生霊による謎の死など物語の中で起きた事件を深掘りして分析していくことで、より源氏物語の面白さを味わうことができました。

令和の現実世界では、やりたいことも取り柄もわからない紫乃。
しかし、源氏物語に入り、若紫になった紫乃はいきいきとしていて、事件、謎を解き明かそうと奮闘している姿に自分も謎を解いてみようという意欲を湧かせてくれました。

源氏物語のあらすじを振り返つつ、紫乃と一緒に物語の謎を解き明かしてみましょう。

次に読む本

「源氏物語あやとき草子(一)紫式部と彰子」(遠藤遼)

時は平安時代。
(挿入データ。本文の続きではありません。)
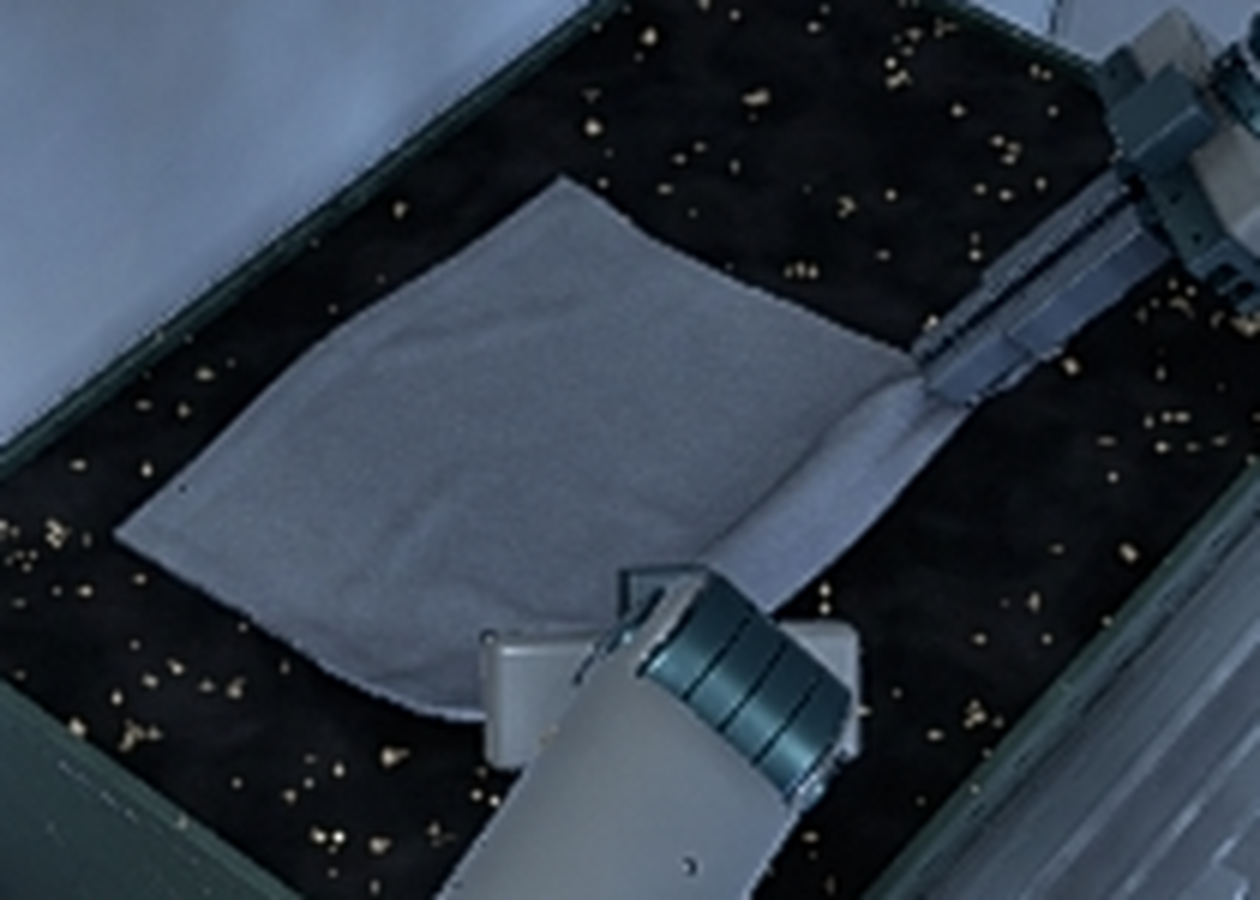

紫式部が源氏物語を執筆最中の頃。
最高権力者であった藤原道長に文才を認められ、道長の娘である中宮彰子に仕えることに。
紫式部が仕えていた彰子は一条天皇と結婚してから9年経過し、初めて懐妊されていた。
妊娠中の彰子は紫式部に漢文を教えてほしいと頼む。
なぜ漢文を学びたいのか、疑問に思いつつも彰子に漢文を教えることを承諾した紫式部。
実は彰子には誰にも話していない秘めた思いが隠されていて…。
彰子の強い志に心打たれた紫式部は源氏物語を書き続けようと決意する。

あき

なぜ紫式部は源氏物語では光源氏の妻の葵の上は生霊によって殺されることにしたのか、など源氏物語の有名な場面の設定の理由がいくつか知れてとても面白かったです。
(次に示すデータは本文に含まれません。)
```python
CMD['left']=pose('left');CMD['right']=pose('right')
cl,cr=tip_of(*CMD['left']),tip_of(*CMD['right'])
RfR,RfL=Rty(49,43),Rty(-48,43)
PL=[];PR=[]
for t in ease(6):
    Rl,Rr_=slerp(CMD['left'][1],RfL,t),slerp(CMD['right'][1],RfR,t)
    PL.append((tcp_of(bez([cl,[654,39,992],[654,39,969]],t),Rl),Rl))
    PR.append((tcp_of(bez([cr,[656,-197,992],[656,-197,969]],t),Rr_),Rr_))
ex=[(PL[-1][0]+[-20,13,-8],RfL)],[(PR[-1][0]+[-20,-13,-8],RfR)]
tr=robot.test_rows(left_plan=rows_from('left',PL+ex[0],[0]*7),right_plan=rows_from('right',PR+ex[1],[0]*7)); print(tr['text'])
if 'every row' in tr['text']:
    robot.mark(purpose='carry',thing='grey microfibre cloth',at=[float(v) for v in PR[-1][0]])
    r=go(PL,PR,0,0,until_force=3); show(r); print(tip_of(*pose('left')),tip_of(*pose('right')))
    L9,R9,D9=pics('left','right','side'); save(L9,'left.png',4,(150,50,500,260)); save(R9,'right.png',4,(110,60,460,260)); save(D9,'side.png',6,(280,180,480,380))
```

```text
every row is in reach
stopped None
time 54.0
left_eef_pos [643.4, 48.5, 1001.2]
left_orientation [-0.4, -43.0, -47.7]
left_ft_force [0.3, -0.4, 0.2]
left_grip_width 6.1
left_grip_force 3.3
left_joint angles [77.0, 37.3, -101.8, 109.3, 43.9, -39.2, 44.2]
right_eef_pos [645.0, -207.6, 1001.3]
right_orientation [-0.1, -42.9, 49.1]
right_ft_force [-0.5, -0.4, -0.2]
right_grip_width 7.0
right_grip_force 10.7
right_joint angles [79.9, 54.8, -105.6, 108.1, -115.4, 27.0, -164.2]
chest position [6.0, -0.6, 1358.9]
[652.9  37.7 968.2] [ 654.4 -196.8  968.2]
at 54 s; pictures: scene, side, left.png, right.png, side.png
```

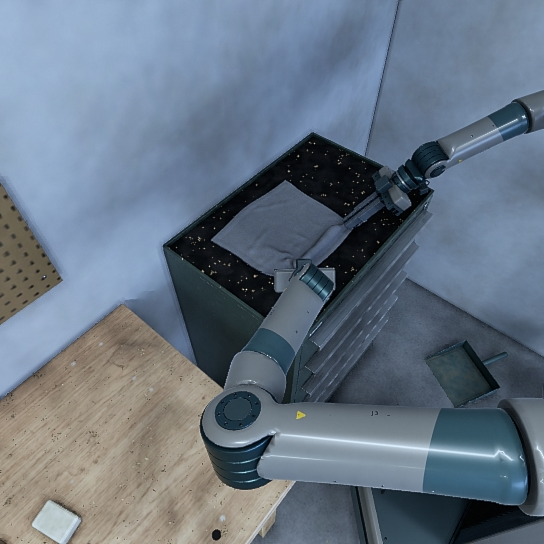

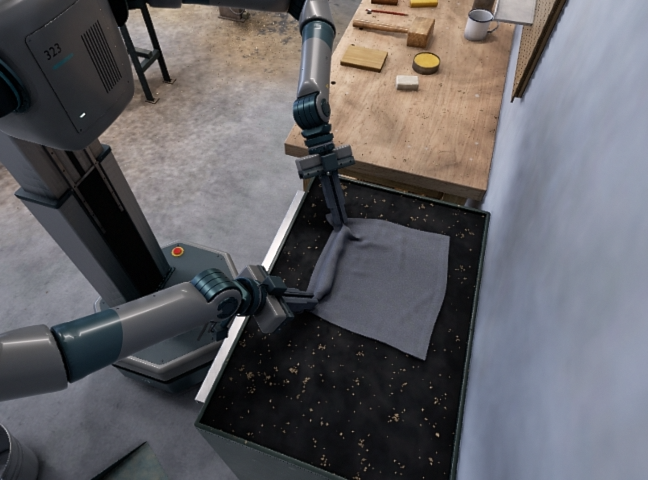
また、この作品は紫式部と彰子とのやり取りがたくさん登場します。

源氏物語の1つ1つの場面には紫式部の彰子への強い忠誠心、思いが隠れていたり、彰子は自分のこと以外の人たちのことを考えて行動しようとする気持ちが垣間見れるでしょう。

紫式部と彰子の純粋な気持ち、思いやりがとてもすてきで温かい気持ちにさせてくれました。

紫式部の思惑が叶ったとき、感動シーンが待っているのでぜひ最後まで読んでみてほしいです。

おススメポイント

あき

この2作品に共通しているのは、平安時代、源氏物語が関連しているラノベ小説であるというところです。

この2作品を選定した理由は、『光る君と謎解きを 源氏物語転生譚』を読み終えた後に『源氏物語あやとき草子(一)紫式部と彰子』を読むと話の舞台となった源氏物語をある程度知った状態で紫式部がどのような思いで描いたのか、想像を掻き立てられて源氏物語も平安時代の頃の歴史も楽しめたからです。

どちらもラノベ小説なので、作者独自に考えたストーリーが大半なのはもちろん承知。
ですが、実際にあったことに沿った内容である、ない関係なく“源氏物語が、紫式部と彰子の関係がこういうシチュエーションだったら面白いのでは?”と常にワクワクしながら読み進められてとても新鮮でした。

源氏物語も平安時代に興味がある方にも2冊ともぜひ読んでみてほしいです。